Der Aufwand stehe in keinem Verhältnis zu den Erträgen, fasst sie zusammen, was verschiedene Ursachen habe: Der Versandhandel in den Niederlanden etwa, der Rabatte weitergeben dürfe aber nicht so strengen Prüfungen unterläge wie deutsche Apotheken. Die Versandapotheken ließen die Kunden von der geringeren Mehrwertsteuer (sechs Prozent in NL, in Deutschland 19 Prozent) profitieren. Heuking findet das „unethisch“, denn diese Boni „gehören ja eigentlich dem Sozialversicherungswesen“. Beratung und Aufklärung fänden im Übrigen nicht statt.
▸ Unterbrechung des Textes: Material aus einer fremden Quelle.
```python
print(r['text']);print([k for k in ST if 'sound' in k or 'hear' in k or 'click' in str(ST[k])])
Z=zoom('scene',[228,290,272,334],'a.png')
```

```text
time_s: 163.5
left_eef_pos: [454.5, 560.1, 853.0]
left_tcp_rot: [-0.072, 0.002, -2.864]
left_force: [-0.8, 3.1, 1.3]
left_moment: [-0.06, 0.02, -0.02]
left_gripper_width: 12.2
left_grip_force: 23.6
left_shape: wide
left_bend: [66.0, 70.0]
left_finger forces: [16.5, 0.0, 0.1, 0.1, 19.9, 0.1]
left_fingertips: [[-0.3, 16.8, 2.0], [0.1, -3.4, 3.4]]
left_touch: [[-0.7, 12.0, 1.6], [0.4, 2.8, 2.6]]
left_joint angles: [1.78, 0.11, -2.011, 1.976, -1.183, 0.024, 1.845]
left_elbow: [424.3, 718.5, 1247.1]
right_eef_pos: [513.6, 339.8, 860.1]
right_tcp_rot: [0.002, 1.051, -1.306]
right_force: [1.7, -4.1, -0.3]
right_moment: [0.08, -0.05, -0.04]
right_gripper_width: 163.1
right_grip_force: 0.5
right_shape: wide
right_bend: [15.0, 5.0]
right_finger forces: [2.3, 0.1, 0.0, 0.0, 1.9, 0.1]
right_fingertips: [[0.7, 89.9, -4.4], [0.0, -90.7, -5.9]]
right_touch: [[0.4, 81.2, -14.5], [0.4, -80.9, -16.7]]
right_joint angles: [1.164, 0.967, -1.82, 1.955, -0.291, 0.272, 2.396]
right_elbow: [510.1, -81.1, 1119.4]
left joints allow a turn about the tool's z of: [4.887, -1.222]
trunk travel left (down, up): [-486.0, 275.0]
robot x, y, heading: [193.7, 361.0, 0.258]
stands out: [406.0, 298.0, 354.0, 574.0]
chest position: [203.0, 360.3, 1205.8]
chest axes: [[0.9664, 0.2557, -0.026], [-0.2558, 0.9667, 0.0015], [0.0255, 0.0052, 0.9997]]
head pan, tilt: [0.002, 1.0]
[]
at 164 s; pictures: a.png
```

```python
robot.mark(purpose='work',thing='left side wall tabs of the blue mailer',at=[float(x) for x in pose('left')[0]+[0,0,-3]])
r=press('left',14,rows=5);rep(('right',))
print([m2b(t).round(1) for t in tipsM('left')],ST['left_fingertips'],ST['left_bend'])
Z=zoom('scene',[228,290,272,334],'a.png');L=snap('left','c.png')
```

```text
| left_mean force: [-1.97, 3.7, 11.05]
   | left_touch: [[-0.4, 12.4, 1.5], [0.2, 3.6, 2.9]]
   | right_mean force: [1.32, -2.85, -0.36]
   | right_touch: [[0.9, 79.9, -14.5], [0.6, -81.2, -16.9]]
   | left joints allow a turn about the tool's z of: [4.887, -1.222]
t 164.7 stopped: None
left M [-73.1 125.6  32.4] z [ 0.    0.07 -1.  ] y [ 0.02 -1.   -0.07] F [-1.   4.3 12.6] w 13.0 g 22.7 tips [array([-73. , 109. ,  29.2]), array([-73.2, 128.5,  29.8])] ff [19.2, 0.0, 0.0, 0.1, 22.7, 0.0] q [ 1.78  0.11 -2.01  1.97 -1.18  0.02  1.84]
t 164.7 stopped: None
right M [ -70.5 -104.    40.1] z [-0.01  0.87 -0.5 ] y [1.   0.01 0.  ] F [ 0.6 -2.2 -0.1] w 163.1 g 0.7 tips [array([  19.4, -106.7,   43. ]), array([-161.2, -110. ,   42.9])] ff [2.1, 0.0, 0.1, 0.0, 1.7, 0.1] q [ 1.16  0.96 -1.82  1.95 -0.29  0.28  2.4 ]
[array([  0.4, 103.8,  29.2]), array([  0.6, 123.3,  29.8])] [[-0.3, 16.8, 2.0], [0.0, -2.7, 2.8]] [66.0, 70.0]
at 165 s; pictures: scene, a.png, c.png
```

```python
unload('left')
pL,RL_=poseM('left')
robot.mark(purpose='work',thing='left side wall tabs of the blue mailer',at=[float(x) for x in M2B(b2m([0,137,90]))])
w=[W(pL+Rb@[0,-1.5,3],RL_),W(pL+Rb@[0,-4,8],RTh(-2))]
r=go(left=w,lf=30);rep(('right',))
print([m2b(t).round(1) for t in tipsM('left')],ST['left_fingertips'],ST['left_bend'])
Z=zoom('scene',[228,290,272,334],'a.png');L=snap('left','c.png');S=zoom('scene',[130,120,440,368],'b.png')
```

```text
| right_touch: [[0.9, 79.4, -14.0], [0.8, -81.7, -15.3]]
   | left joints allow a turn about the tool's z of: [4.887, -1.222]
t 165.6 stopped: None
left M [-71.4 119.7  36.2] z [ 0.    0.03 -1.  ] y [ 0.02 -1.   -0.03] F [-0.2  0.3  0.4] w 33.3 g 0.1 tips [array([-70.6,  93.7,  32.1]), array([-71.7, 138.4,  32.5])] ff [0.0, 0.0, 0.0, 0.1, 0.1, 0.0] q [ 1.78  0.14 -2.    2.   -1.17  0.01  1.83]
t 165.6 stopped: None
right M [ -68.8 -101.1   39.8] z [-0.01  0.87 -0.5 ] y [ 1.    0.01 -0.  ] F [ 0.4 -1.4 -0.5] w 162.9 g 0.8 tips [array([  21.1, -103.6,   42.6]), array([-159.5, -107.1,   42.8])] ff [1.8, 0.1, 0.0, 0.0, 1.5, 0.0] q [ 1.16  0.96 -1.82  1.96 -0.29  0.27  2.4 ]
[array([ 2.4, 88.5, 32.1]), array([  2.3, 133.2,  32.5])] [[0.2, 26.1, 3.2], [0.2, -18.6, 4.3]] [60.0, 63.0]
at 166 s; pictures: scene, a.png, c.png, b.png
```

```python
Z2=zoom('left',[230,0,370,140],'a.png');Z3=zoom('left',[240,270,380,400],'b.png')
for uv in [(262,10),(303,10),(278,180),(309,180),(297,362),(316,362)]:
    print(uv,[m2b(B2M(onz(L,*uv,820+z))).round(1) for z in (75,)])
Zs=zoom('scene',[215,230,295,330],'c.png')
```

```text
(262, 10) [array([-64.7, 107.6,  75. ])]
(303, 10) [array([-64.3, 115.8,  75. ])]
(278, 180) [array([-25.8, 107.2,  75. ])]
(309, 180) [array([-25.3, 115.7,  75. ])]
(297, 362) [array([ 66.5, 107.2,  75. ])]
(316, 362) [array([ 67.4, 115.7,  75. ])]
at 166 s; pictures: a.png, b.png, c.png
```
Rabattverträge verursachen Verwaltungsaufwand
Weiterer Grund: Die Arzneimittel-Rabattverträge würden den Krankenkassen seit 2007 Ersparnisse bescheren, während der administrative Aufwand und der Erklärungsbedarf den Patienten gegenüber bei den Apotheken verbleibe, so die Apothekerin aus Voerde. Die Statistik der Bundesvereinigung Deutscher Apothekerverbände zählte 2017 über 27.000 Rabattverträge, die vorschreiben, welches Medikament von welcher Firma der Versicherte von seiner Krankenkasse erstattet bekommt. Das sei bundesweit in knapp zwölf Millionen Datensätzen erfasst worden. „Das sind Milliardensummen, die die Krankenkassen durch die Apotheken eingetrieben bekommen“, ärgert sich Werner Heuking. Die Bundesvereinigung Deutscher Apothekerverbände spricht von vier Milliarden.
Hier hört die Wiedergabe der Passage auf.